Das Landschaftsbild Neuhausen ist ohne das Schloss Purschenstein nicht denkbar. Der böhmische Graf Borso I ließ Mitte des 13 Jahrhunderts eine Zoll- und Geleitburg auf dem Felssporn über der Flöha errichten. Im Laufe der Zeit hat sich ihr äußeres Erscheinungsbild stark verändert.

Ein 42 m hoher Bergfried mit dicken Mauern und die Reste einer Vorburg künden von der Wehrhaftigkeit im 13./14. Jhdt. Um 1550 wurde der Mittelbau und der Uhrenturm im Renaissancestil errichtet. 1643/43 wurde das Schloss stark zerstört und teilweise ausgebrannt. 
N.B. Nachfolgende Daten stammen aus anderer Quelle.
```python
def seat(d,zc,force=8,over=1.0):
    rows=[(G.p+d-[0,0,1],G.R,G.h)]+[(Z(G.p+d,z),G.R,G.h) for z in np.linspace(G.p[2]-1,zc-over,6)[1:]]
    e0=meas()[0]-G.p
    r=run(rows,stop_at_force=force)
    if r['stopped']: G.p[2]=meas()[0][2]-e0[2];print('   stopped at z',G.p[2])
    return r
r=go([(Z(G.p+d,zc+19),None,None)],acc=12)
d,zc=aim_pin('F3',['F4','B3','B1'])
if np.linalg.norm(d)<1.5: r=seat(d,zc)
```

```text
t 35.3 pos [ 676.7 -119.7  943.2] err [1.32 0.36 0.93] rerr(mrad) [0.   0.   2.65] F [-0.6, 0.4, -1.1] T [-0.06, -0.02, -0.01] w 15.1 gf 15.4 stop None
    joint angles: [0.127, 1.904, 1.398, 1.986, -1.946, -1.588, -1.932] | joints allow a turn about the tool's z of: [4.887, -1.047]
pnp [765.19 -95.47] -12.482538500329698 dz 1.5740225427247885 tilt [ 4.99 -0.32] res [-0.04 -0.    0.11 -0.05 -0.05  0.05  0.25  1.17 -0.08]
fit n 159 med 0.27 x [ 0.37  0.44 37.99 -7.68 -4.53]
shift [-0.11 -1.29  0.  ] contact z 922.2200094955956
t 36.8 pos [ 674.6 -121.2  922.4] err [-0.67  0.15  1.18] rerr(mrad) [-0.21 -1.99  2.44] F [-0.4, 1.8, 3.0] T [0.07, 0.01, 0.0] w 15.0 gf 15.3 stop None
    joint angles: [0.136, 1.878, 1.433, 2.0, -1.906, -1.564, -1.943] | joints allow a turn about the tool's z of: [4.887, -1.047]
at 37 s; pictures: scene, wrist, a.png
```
Im 18. Jhdt erfolgte ein drastischer Umbau des Südflügels in eine, dem Zeitgeist entsprechende barocke Schlosskapelle. Ebenfalls in diese Zeit fällt die Errichtung des Nordflügels und eine entsprechende Umbauung des geräumigen Schlosshofes. Mitte des 19. Jhdt wurde vor allem dem gesamten Dachbereich ein neugotisch geprägtes Aussehen verliehen. 

Nach dem 2. Weltkrieg und der Enteignung der Besitzerfamilie von Schönberg diente das Schloss als Kinderheim und Klubhaus der Gewerkschaft (FDGB). Nach einem Großbrand 1989 wurde Schloss Purschenstein wieder aufgebaut. Seit 2006 befindet es sich im Besitz der Familie Praagmann, die dort ein Schlosshotel betreibt.